= Glen Cove Gurdwara =

Sikh Temple in Glen Cove, New York

Glen Cove's Gurdwara Mata Sahib Kaur is a Sikh Gurdwara or temple in Glen Cove on Long Island, New York. It has an area of 15 acres near Long Island Sound. Gurdwara Sahib attracts an average weekly congregation of 200 families from the surrounding area. As of 2017, the head granthi was Paramjit Singh.

==Buildings==

Gurdwara Mata Sahib Kaur

The main building is 30000 sqft built-up area, 20 rooms and three halls. There is a secondary building with a five-bedroom house as the residence of the sewadars. The property was purchased for $1.2 million to make a gurdwara. Previously, it was a gilded age mansion known as "Glenlo". The mansion itself dated back to 1850 but was renovated significantly in 1920 by Edward Irving Eldridge to a Greek revival style.

==History==
It was founded by the Sikhs of Long Island, New York when they felt that they needed a larger facility. It separated from Gurdwara Guru Gobind Singh Sikh Center Plainview.

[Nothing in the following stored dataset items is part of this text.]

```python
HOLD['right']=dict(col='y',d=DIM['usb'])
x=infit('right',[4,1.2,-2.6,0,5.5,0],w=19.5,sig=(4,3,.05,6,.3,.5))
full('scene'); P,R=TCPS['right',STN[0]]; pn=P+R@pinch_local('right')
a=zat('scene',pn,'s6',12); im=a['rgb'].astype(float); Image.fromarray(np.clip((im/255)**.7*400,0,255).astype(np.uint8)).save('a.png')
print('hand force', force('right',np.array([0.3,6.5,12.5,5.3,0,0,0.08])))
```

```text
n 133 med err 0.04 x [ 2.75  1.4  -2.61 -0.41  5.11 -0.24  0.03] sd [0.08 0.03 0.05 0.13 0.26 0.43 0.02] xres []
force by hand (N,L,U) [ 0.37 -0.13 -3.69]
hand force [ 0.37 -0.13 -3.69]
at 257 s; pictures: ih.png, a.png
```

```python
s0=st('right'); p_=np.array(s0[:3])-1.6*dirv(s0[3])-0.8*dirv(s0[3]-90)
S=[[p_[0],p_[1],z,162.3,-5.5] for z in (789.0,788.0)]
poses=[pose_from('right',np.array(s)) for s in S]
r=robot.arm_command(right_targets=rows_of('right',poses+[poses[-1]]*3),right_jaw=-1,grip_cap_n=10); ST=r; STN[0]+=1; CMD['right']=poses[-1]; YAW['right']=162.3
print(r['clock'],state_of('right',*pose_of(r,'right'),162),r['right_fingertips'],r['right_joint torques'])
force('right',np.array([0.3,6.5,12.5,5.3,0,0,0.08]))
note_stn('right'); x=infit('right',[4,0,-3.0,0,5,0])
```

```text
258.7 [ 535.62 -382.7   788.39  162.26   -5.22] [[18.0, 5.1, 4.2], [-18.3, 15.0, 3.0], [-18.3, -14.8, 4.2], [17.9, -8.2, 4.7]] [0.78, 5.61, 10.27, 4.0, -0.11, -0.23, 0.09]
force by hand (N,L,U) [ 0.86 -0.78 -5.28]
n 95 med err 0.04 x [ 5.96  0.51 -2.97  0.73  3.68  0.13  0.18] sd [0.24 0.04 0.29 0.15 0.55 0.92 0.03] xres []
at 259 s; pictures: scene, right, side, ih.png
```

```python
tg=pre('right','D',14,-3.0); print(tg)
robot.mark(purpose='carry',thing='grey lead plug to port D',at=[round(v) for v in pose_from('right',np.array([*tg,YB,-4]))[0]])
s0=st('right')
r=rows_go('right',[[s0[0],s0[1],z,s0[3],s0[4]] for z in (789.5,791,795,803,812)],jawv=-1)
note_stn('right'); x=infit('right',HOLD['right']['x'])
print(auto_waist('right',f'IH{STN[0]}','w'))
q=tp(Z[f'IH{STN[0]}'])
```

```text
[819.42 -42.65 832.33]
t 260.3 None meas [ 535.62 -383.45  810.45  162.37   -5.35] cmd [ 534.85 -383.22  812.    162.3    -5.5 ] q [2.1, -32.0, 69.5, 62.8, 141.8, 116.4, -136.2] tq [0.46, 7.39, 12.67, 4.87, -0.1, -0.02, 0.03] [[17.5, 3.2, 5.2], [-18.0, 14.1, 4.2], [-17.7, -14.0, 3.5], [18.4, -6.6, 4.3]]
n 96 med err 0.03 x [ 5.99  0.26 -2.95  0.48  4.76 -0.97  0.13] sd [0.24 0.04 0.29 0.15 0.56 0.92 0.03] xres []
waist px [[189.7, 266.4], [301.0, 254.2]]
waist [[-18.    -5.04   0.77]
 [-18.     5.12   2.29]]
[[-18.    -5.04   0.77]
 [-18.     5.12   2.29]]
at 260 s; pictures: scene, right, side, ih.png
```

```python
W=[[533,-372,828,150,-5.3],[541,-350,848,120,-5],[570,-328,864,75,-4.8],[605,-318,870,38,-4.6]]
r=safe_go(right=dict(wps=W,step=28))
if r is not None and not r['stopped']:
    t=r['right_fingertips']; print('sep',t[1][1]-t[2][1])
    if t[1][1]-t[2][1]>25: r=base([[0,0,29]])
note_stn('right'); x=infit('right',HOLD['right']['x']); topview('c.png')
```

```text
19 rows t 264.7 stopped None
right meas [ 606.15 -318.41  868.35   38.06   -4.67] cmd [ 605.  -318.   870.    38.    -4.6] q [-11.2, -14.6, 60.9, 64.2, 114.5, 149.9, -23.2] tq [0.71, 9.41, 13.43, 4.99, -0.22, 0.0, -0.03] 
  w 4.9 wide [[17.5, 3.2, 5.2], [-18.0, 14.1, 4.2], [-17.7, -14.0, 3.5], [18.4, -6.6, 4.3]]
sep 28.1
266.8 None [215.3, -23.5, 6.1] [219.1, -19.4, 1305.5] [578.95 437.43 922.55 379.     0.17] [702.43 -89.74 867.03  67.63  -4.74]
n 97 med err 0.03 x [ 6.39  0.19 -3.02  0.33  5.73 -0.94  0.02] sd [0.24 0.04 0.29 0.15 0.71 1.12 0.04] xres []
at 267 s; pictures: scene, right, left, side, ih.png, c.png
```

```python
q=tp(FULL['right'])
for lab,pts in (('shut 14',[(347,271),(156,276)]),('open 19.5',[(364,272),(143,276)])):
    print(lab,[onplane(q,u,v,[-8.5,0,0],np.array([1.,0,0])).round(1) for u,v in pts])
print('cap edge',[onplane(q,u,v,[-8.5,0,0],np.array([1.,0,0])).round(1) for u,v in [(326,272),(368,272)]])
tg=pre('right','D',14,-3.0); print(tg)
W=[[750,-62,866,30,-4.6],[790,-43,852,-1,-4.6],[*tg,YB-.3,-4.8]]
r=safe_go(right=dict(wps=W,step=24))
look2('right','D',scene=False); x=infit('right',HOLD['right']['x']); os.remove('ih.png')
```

The first head priest was Singh Sahib Gyani Jagtar Singh Jachak. Bhai Sahib left to serve again as an international Kathakaar.

==Gurdwara events==
Gurdwara Sahib have Ragi Jathas by each month and Gurbani Vichar is done by Sikh preachers.
It has weekly services and celebrates Gurpurabs:

- Informal Diwan on Fridays from 7 to 8:30pm
- Formal weekly services on Sundays from
  - 10 am with Sukhmani Sahib
  - 11-12:15 Asa Di Var
  - 12:15-12:45 Gurbani Katha
  - 12:45-1 Kids Program
  - 1-1:30 Shabad Kirtan
- Finished with Guru Ka Langar

==People and associations==
Presently the granthi is Bhai Paramjit Singh. Sewadars of Gurdwara Sahib are Bhai Swinder Singh and Bhai Navdeep Singh. The president of Gurdwara Sahib is Sardar Harbinder Singh Sachdev and secretary is Sardar Mohan Singh Kabuli.

Associations and organizations associated with Gurdwara Sahib are East Punjab Sikh Society, Itshi Ladies Satsang, Sikh Missionary College, International Sikh Women's Council, American Sikh Prabhandak Committee, World Sikh Council, Akhand Keertani Jatha, The Sikh Coalition, and the Long Island Keertan Project.